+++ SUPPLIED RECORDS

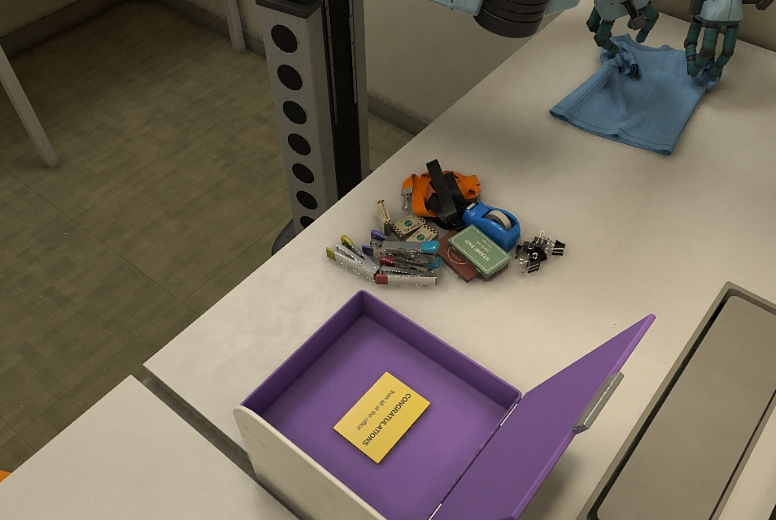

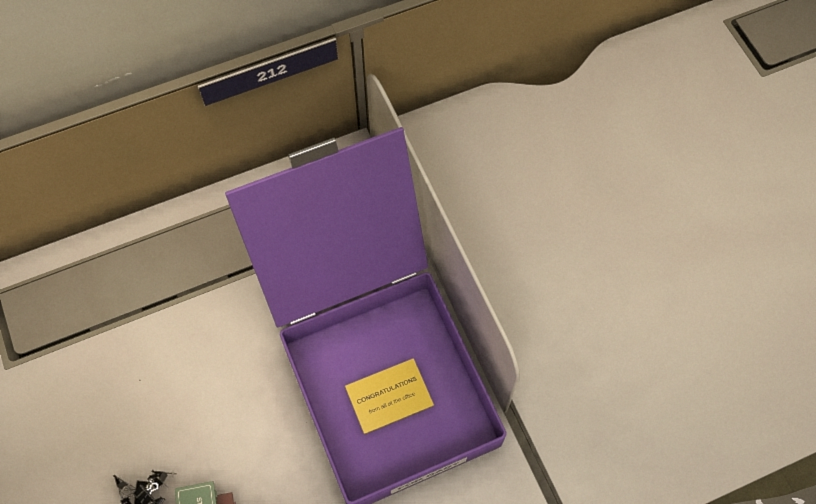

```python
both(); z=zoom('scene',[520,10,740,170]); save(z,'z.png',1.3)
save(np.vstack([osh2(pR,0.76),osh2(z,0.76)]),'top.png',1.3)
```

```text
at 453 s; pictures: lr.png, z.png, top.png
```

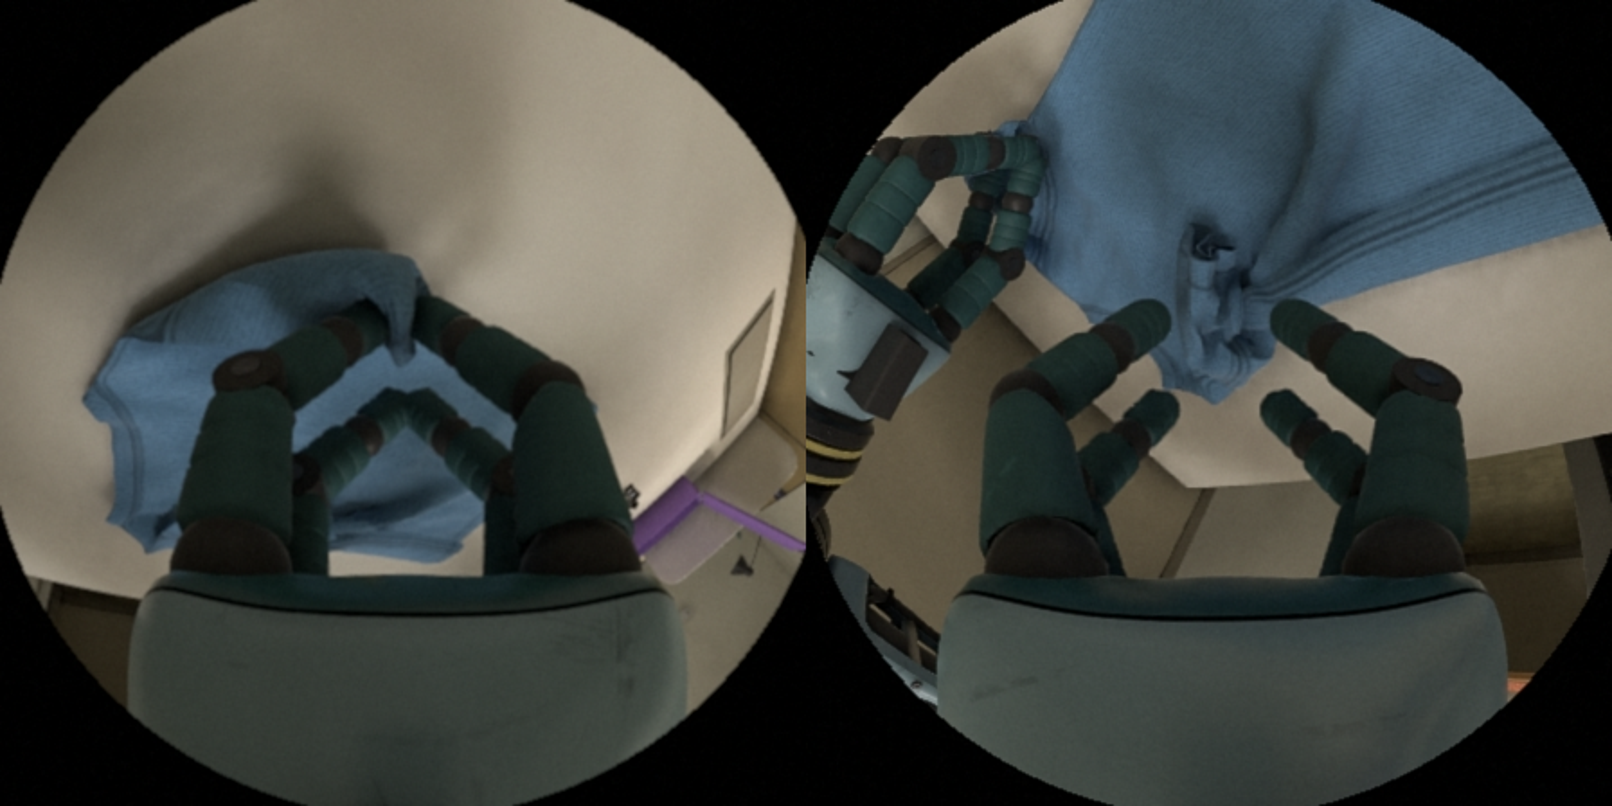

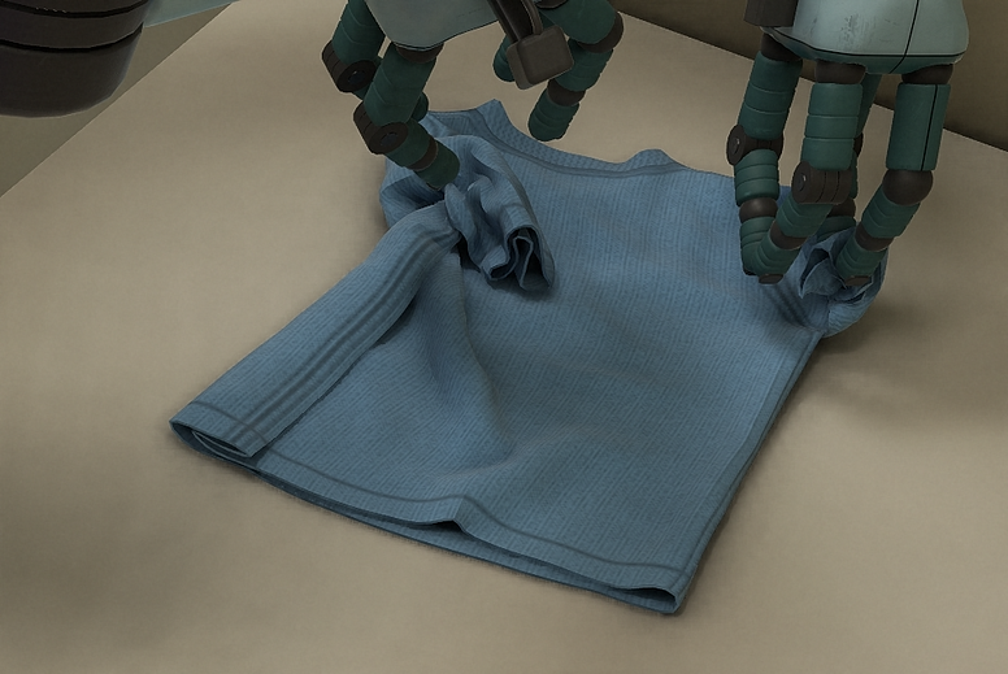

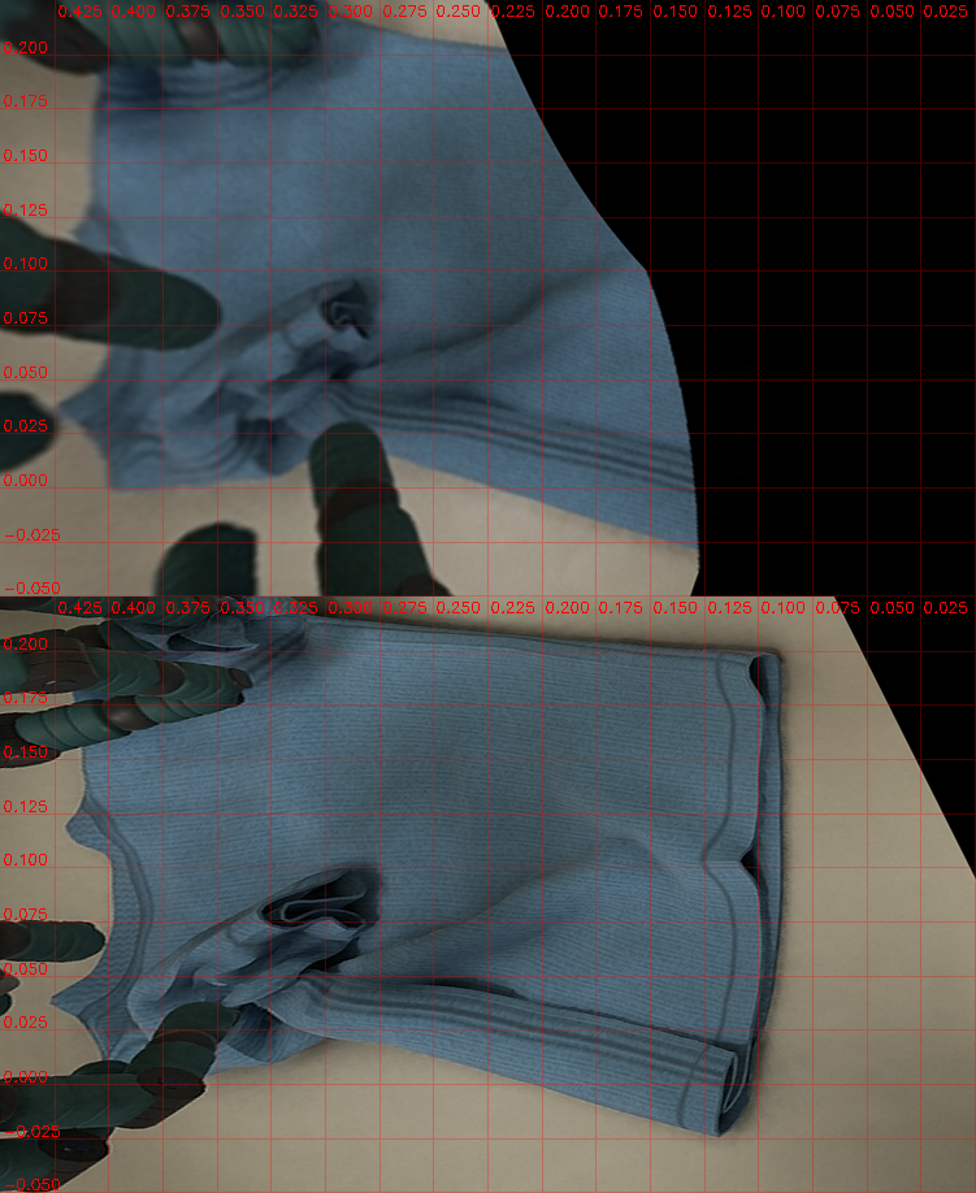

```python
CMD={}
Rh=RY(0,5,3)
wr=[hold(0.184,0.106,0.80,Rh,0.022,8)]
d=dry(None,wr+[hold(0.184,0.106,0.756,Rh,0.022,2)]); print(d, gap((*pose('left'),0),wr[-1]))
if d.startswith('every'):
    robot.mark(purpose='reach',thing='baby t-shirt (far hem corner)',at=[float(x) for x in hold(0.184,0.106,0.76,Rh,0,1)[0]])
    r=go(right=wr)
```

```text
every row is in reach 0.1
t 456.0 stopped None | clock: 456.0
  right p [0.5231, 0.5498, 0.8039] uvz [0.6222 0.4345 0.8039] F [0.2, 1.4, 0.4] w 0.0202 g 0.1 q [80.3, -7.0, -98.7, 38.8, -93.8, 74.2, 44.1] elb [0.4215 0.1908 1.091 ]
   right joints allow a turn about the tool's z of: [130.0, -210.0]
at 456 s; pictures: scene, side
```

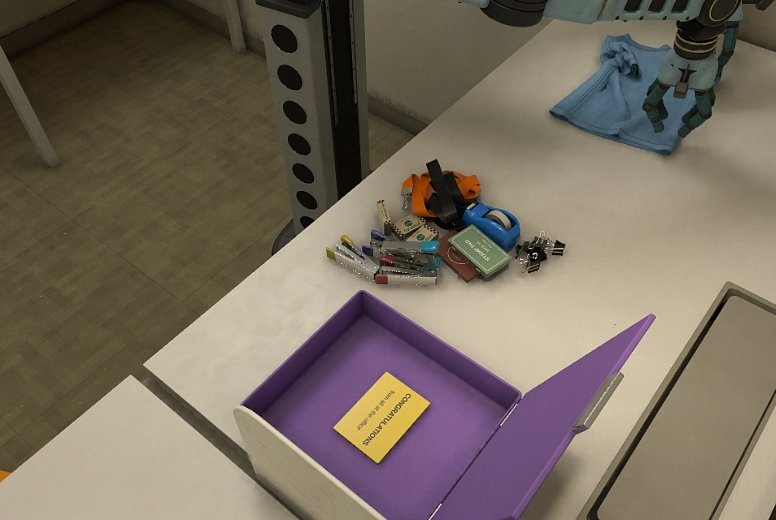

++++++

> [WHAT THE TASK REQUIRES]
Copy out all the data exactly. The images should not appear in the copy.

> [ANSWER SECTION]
```python
both(); z=zoom('scene',[520,10,740,170]); save(z,'z.png',1.3)
save(np.vstack([osh2(pR,0.76),osh2(z,0.76)]),'top.png',1.3)
```

```text
at 453 s; pictures: lr.png, z.png, top.png
```




```python
CMD={}
Rh=RY(0,5,3)
wr=[hold(0.184,0.106,0.80,Rh,0.022,8)]
d=dry(None,wr+[hold(0.184,0.106,0.756,Rh,0.022,2)]); print(d, gap((*pose('left'),0),wr[-1]))
if d.startswith('every'):
    robot.mark(purpose='reach',thing='baby t-shirt (far hem corner)',at=[float(x) for x in hold(0.184,0.106,0.76,Rh,0,1)[0]])
    r=go(right=wr)
```

```text
every row is in reach 0.1
t 456.0 stopped None | clock: 456.0
  right p [0.5231, 0.5498, 0.8039] uvz [0.6222 0.4345 0.8039] F [0.2, 1.4, 0.4] w 0.0202 g 0.1 q [80.3, -7.0, -98.7, 38.8, -93.8, 74.2, 44.1] elb [0.4215 0.1908 1.091 ]
   right joints allow a turn about the tool's z of: [130.0, -210.0]
at 456 s; pictures: scene, side
```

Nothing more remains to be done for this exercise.